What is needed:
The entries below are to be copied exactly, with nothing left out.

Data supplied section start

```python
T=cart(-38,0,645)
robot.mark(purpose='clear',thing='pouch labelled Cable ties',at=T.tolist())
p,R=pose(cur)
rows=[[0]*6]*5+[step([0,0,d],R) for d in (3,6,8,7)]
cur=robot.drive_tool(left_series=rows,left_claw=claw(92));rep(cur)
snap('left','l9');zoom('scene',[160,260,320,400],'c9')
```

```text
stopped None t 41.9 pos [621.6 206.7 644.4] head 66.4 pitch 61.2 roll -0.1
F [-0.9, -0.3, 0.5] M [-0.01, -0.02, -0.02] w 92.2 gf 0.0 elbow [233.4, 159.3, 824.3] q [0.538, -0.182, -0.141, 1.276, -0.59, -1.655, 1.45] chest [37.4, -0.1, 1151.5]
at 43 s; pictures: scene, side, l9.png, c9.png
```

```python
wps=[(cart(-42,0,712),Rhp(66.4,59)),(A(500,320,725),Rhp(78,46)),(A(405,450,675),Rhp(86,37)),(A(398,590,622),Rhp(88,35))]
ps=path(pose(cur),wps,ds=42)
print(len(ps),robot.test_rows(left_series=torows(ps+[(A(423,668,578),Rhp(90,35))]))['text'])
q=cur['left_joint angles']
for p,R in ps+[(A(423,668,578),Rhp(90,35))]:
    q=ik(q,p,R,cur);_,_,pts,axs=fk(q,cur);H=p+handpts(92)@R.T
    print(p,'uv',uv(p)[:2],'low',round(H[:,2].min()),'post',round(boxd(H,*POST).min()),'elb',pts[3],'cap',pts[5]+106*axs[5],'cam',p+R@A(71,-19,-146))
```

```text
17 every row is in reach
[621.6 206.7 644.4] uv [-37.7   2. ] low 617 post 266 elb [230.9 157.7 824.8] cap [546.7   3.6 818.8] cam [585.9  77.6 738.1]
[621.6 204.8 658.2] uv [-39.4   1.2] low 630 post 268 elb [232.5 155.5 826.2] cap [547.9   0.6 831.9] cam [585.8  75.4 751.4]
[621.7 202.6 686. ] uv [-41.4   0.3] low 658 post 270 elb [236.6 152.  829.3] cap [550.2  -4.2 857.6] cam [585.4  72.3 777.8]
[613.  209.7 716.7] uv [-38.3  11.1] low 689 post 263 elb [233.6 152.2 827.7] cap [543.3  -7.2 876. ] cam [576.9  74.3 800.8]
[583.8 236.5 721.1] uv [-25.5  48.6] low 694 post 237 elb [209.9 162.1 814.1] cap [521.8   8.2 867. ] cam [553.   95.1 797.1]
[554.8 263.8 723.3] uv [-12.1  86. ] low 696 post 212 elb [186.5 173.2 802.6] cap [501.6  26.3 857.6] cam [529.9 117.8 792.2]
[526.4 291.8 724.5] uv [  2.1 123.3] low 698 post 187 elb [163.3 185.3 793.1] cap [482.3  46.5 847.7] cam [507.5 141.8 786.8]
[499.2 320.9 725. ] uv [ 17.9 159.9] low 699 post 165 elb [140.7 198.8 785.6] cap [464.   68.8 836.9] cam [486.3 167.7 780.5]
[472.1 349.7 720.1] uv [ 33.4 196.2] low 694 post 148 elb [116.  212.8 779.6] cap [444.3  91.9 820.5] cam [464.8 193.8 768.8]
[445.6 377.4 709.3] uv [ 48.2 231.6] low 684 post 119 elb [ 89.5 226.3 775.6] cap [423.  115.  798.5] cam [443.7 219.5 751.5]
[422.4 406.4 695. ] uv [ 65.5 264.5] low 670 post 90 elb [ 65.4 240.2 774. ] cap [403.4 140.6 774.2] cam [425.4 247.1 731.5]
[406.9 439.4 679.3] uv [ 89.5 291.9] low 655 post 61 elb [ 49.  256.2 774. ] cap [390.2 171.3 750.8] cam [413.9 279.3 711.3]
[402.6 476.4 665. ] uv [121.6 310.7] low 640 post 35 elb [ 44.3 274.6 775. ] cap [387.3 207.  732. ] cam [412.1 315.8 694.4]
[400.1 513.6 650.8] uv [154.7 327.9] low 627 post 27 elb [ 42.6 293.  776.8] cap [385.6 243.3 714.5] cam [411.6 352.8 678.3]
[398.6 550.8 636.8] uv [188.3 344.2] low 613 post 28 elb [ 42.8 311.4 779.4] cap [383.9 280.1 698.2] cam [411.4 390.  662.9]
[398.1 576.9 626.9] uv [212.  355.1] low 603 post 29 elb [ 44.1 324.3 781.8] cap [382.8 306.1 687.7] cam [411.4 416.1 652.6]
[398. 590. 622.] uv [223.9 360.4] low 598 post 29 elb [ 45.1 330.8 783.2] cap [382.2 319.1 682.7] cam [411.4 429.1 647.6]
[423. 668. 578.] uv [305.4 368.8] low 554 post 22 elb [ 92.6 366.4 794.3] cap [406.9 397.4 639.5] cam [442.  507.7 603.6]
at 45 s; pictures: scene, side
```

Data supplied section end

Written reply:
```python
T=cart(-38,0,645)
robot.mark(purpose='clear',thing='pouch labelled Cable ties',at=T.tolist())
p,R=pose(cur)
rows=[[0]*6]*5+[step([0,0,d],R) for d in (3,6,8,7)]
cur=robot.drive_tool(left_series=rows,left_claw=claw(92));rep(cur)
snap('left','l9');zoom('scene',[160,260,320,400],'c9')
```

```text
stopped None t 41.9 pos [621.6 206.7 644.4] head 66.4 pitch 61.2 roll -0.1
F [-0.9, -0.3, 0.5] M [-0.01, -0.02, -0.02] w 92.2 gf 0.0 elbow [233.4, 159.3, 824.3] q [0.538, -0.182, -0.141, 1.276, -0.59, -1.655, 1.45] chest [37.4, -0.1, 1151.5]
at 43 s; pictures: scene, side, l9.png, c9.png
```

```python
wps=[(cart(-42,0,712),Rhp(66.4,59)),(A(500,320,725),Rhp(78,46)),(A(405,450,675),Rhp(86,37)),(A(398,590,622),Rhp(88,35))]
ps=path(pose(cur),wps,ds=42)
print(len(ps),robot.test_rows(left_series=torows(ps+[(A(423,668,578),Rhp(90,35))]))['text'])
q=cur['left_joint angles']
for p,R in ps+[(A(423,668,578),Rhp(90,35))]:
    q=ik(q,p,R,cur);_,_,pts,axs=fk(q,cur);H=p+handpts(92)@R.T
    print(p,'uv',uv(p)[:2],'low',round(H[:,2].min()),'post',round(boxd(H,*POST).min()),'elb',pts[3],'cap',pts[5]+106*axs[5],'cam',p+R@A(71,-19,-146))
```

```text
17 every row is in reach
[621.6 206.7 644.4] uv [-37.7   2. ] low 617 post 266 elb [230.9 157.7 824.8] cap [546.7   3.6 818.8] cam [585.9  77.6 738.1]
[621.6 204.8 658.2] uv [-39.4   1.2] low 630 post 268 elb [232.5 155.5 826.2] cap [547.9   0.6 831.9] cam [585.8  75.4 751.4]
[621.7 202.6 686. ] uv [-41.4   0.3] low 658 post 270 elb [236.6 152.  829.3] cap [550.2  -4.2 857.6] cam [585.4  72.3 777.8]
[613.  209.7 716.7] uv [-38.3  11.1] low 689 post 263 elb [233.6 152.2 827.7] cap [543.3  -7.2 876. ] cam [576.9  74.3 800.8]
[583.8 236.5 721.1] uv [-25.5  48.6] low 694 post 237 elb [209.9 162.1 814.1] cap [521.8   8.2 867. ] cam [553.   95.1 797.1]
[554.8 263.8 723.3] uv [-12.1  86. ] low 696 post 212 elb [186.5 173.2 802.6] cap [501.6  26.3 857.6] cam [529.9 117.8 792.2]
[526.4 291.8 724.5] uv [  2.1 123.3] low 698 post 187 elb [163.3 185.3 793.1] cap [482.3  46.5 847.7] cam [507.5 141.8 786.8]
[499.2 320.9 725. ] uv [ 17.9 159.9] low 699 post 165 elb [140.7 198.8 785.6] cap [464.   68.8 836.9] cam [486.3 167.7 780.5]
[472.1 349.7 720.1] uv [ 33.4 196.2] low 694 post 148 elb [116.  212.8 779.6] cap [444.3  91.9 820.5] cam [464.8 193.8 768.8]
[445.6 377.4 709.3] uv [ 48.2 231.6] low 684 post 119 elb [ 89.5 226.3 775.6] cap [423.  115.  798.5] cam [443.7 219.5 751.5]
[422.4 406.4 695. ] uv [ 65.5 264.5] low 670 post 90 elb [ 65.4 240.2 774. ] cap [403.4 140.6 774.2] cam [425.4 247.1 731.5]
[406.9 439.4 679.3] uv [ 89.5 291.9] low 655 post 61 elb [ 49.  256.2 774. ] cap [390.2 171.3 750.8] cam [413.9 279.3 711.3]
[402.6 476.4 665. ] uv [121.6 310.7] low 640 post 35 elb [ 44.3 274.6 775. ] cap [387.3 207.  732. ] cam [412.1 315.8 694.4]
[400.1 513.6 650.8] uv [154.7 327.9] low 627 post 27 elb [ 42.6 293.  776.8] cap [385.6 243.3 714.5] cam [411.6 352.8 678.3]
[398.6 550.8 636.8] uv [188.3 344.2] low 613 post 28 elb [ 42.8 311.4 779.4] cap [383.9 280.1 698.2] cam [411.4 390.  662.9]
[398.1 576.9 626.9] uv [212.  355.1] low 603 post 29 elb [ 44.1 324.3 781.8] cap [382.8 306.1 687.7] cam [411.4 416.1 652.6]
[398. 590. 622.] uv [223.9 360.4] low 598 post 29 elb [ 45.1 330.8 783.2] cap [382.2 319.1 682.7] cam [411.4 429.1 647.6]
[423. 668. 578.] uv [305.4 368.8] low 554 post 22 elb [ 92.6 366.4 794.3] cap [406.9 397.4 639.5] cam [442.  507.7 603.6]
at 45 s; pictures: scene, side
```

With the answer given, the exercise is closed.